Now for the solution to this problem. However, I will tell you right now that Biden won’t do it, and my guess is many of our elected officials from both parties do not have the intestinal fortitude to undertake it.
Stop spending government money. Cut spending or freeze it at a minimum.
No more new government programs.
Take the corporate tax rate AND capital gains rate to 0%. The government doesn’t make much revenue off both of these rates and putting them to 0% will stimulate investing activity. The other great effect is long term or retired assets that are tied up and remain unsold because of taxes will be sold to people that think they can make them productive.
a) Corporations will be able to pay employees more, or cut prices.
b) Investors will be incentivized to invest in new and existing businesses
Don’t lay a finger on individual income tax rates for now. Do nothing.
Deregulate industries and make them more competitive. We have massive companies that dominate every business vertical. Make it easy to compete with them and that will force every business to become more efficient at delivering goods and services to people, driving down prices.
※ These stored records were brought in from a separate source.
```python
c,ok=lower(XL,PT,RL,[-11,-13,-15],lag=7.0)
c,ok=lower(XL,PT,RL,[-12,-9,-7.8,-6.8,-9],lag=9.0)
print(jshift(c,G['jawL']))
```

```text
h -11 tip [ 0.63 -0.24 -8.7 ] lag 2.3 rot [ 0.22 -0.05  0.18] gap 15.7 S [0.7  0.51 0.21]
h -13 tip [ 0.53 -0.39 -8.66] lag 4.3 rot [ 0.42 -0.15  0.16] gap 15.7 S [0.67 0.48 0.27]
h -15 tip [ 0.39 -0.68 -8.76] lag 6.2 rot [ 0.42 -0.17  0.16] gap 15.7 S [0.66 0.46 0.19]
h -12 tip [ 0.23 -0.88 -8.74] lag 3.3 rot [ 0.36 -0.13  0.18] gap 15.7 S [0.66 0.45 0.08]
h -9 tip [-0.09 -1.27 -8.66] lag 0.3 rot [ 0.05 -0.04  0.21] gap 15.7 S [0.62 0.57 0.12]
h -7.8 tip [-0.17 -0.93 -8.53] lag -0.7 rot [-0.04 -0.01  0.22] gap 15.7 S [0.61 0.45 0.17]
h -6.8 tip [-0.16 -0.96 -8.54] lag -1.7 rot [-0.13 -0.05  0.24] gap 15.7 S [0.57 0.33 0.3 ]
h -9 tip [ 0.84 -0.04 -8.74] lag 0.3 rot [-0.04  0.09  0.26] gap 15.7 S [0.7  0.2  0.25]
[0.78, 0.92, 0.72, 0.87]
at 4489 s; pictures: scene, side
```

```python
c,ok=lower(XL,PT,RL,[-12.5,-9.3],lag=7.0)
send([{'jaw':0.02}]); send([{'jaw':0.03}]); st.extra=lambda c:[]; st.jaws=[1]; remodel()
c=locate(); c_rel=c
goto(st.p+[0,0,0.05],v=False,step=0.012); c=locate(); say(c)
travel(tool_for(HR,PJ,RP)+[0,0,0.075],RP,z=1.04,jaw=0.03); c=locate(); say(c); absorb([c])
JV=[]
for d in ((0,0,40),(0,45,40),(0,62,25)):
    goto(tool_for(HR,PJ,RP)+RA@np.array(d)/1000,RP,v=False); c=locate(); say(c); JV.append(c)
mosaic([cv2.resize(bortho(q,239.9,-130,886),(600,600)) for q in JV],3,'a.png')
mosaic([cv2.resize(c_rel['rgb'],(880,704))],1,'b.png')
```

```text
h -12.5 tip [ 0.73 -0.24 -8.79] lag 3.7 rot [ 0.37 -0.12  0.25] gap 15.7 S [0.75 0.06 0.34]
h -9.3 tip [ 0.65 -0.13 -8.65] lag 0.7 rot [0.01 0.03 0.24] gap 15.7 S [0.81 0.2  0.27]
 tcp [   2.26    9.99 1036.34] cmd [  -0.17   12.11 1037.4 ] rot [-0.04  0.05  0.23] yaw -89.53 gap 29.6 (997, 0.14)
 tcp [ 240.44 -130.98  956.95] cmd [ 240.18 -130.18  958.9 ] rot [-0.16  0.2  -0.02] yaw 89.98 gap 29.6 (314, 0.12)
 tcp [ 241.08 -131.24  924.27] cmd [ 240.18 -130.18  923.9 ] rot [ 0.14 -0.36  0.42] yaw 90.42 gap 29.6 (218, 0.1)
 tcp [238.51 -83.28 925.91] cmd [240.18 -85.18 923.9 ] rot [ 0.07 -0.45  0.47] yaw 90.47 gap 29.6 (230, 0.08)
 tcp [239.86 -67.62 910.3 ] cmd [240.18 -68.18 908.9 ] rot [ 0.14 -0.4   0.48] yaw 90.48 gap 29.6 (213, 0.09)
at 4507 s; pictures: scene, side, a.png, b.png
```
Right to Work for the US is a good idea. Unions will hate it, but having competition for labor will have the same effect as deregulation. Businesses have to compete for labor, so the wage paid won’t go to zero and probably won’t be close to the minimum wage.
The net effect of doing those three things will be a big bump to GDP growth. The only way to beat inflation is through growth. If you have 20% inflation, but can sustain 23% GDP growth, the average Joe can digest it all.
Right now, we have double-digit inflation and negative GDP growth. It’s a recipe for a huge disaster.
The Fed is late at raising rates as usual. But, frankly, even if all we did was have interest rate increases, that wouldn’t cure inflation.
America’s economy isn’t isolated either. For decades now, Japan has had artificially low-interest rates which have led to a corresponding decrease in the value of the Japanese Yen. There are rumors they might let interest rates go higher. The Yen will go higher in value relative to other currencies, including the dollar.
If Biden does nothing and Democrats propose more spending or more government programs you should buy puts on stock market indices and roll them quarterly for a couple of years. Going to cash isn’t so good since inflation will eat up all the value you think you have.
We haven’t seen the bottom in the stock market. It’s gonna get ugly.
A friend of mine wrote her MBA thesis on integrated oil companies and found out that these companies make $0.05 - $0.07 cents per gallon of gasoline sold. These companies also spending billions yearly on capex to try and keep gas prices low. They also spending millions-billions on local, state and federal excise taxes, and property taxes on their facilities and the gas stations that they own. Exxon Mobil in their 2012 10K on page 94 said that their income tax rate from 2010-2012 was 45%, 46% and 44%. https://www.sec.gov/Archives/edgar/data/34088/000003408813000011/xom10k2012.htm
There must be some malice involved to be so wrong on so many things. For instance, if at the beginning of the Russian invasion of Ukraine, the administration had said we'll worry about climate later, we need to produce more energy and expanded oil gas and nukes, the Russians would have seen a serious counter to their energy blackmail coming. And the situation would be much different and better. Wandering around asking KSA and Venezuela to produce more is just stupid especially when there is no refinery capacity. It's a clear sign that this administration is not serious about doing anything to help the average person.